В своих прогулках он как-то раз добрался до виллы Лудовизи; гуляя по саду, он внезапно остановился: двадцать семь лет назад на этом месте он впервые познал любовь донны Лукреции! «Я смотрел на этот уголок и находил, что он стал еще красивее, — записал Казанова. — Я тоже изменился, но вовсе не к лучшему, и все способности мои, которыми я столько злоупотреблял, истощились, прибавился единственно разве опыт, ничтожное приобретение, располагающее к печали и подводящее к безжалостной мысли о смерти, которой я был не в силах смотреть в лицо». В ту пору ему было сорок шесть лет, и он чувствовал неумолимое приближение старости. Даже любовь уже не доставляла ему прежней радости; проспав всю ночь, он не чувствовал себя выспавшимся, садясь за стол, он, как прежде, не испытывал удовольствия от утоления голода. Женщины перестали обращать на него внимание, и чтобы привлечь их, ему приходилось очень много говорить, раздавать пустые обещания и мириться с изменами. Самыми доступными оставались жрицы продажной любви, однако они не устраивали Казанову. Чем старше он становился, тем больше ум и сердце его тянулись к женщинам образованным, способным не только полюбить, но и поддержать ученую беседу; тело же, наоборот, вожделело нежных, трепетных ласк маленьких красоток, жаждало обладать их податливыми телами. В Риме он нашел себе тринадцатилетнюю любовницу; ею стала Гильельмина, внебрачная дочь его брата Джованни. Размышляя в ту пору о женщинах, которых он соблазнил, он пришел к выводу, что все они, кроме, пожалуй, Кортичелли, были счастливы и благодарны судьбе за встречу с ним. Заявление самонадеянное, вполне в духе Соблазнителя, однако в какой-то степени он, несомненно, был прав.

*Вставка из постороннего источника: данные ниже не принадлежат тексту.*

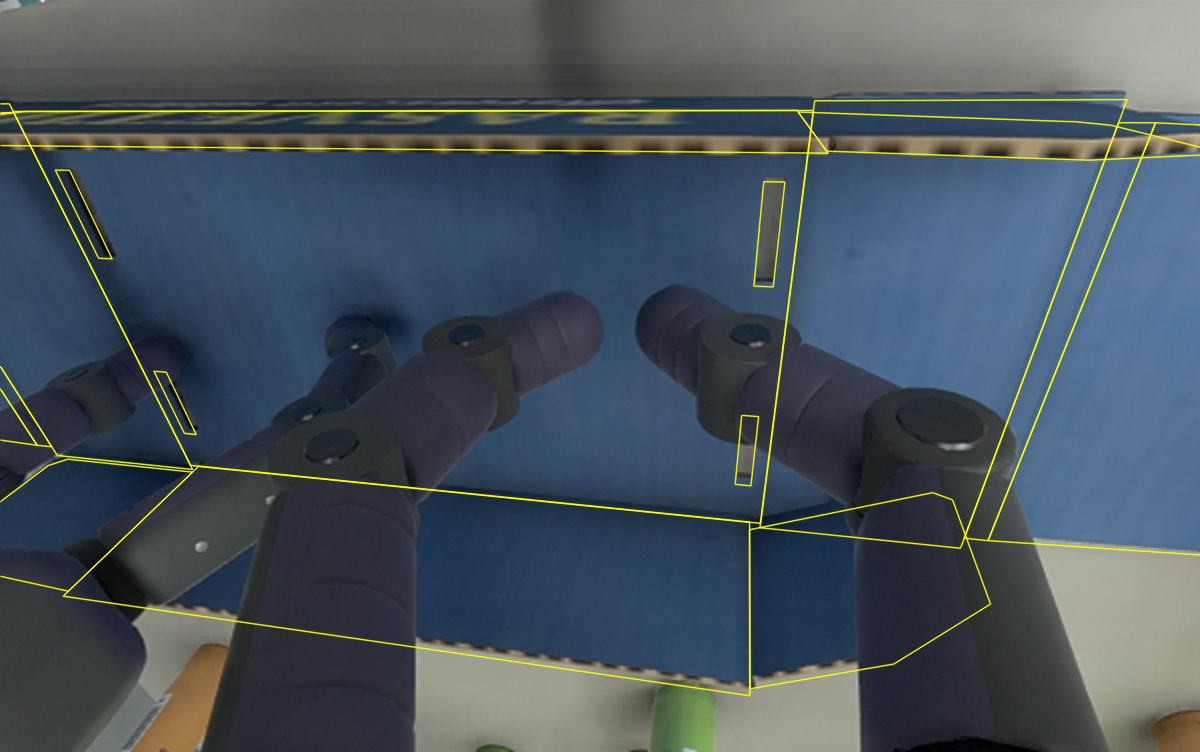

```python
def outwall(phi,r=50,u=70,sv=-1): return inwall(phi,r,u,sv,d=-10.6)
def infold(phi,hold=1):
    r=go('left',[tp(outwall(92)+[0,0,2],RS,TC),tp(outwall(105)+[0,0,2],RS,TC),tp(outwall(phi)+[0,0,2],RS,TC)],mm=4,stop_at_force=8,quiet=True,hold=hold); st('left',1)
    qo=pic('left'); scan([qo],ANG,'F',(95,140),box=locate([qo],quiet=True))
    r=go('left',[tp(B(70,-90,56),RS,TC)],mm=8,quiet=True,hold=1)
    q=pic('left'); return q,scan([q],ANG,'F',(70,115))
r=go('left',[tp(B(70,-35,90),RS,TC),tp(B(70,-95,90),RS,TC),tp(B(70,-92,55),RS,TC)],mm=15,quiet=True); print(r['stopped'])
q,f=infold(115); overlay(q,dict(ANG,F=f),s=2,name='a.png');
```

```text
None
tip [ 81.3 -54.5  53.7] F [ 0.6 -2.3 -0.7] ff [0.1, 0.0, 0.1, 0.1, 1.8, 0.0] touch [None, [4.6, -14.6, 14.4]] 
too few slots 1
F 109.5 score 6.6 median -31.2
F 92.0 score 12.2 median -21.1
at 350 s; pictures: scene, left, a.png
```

Не сумев, несмотря на покровительство де Берни и некоторых высокопоставленных особ, получить должность при папском дворе, он покинул Рим и отправился искать счастья во Флоренцию. В кошельке его лежало восемь сотен римских экю. Еще он мог рассчитывать на ежегодные шесть цехинов, завещанных ему умершим недавно сенатором Барбаро, и еще на шесть, выплачиваемых ему сенатором Дандоло, последним оставшимся в живых из неразлучной тройки друзей и единственным, кто искренне желал возвращения Казановы в Венецию и пытался ему в этом помочь. У Казановы, как всегда, было множество дорогих безделушек, к которым он питал слабость; продавая их в тяжелую минуту, он при первой же возможности вновь ими обзаводился. Сейчас у Казановы не было в них недостатка: часы, табакерки, перстни с камнями. Разумеется, нынешние побрякушки Соблазнителя не шли ни в какое сравнение с его былыми драгоценностями, но тем не менее он имел вид вполне состоятельной персоны, а неуемное честолюбие заставляло впечатление это поддерживать, тратить деньги не считая. Осознав сию истину, Авантюрист заставил себя поступить мудро, прибыв во Флоренцию в скромном платье и без роскоши. В таком виде, полагал он, когда придет нужда продавать мебель, он вряд ли привлечет лишнее внимание к своей особе. Подобные печальные мысли все чаще охватывали его. «Порок не является преступлением, — записывал он, — можно быть порочным, но не быть преступником. Всю свою жизнь я был порочен, но осмелюсь заявить, что с точки зрения порочности я нередко бывал добродетелен; воистину порок должно противопоставлять добродетели, однако же ни один порок не нарушает всеобщей гармонии. Я всегда удерживал свои пороки при себе, давая им волю только когда хотел соблазнить; однако соблазнение являет собой совершенно особый случай, ибо я соблазнял только будучи уверенным, что меня самого уже соблазнили. Записной соблазнитель отвратителен, ибо соблазняемого почитает врагом своим. А коли при этом он наделен всеми качествами, соблазнителю потребными, то его и вовсе следует почитать преступным, ибо он злоупотребляет ими, насаждая вокруг себя несчастных».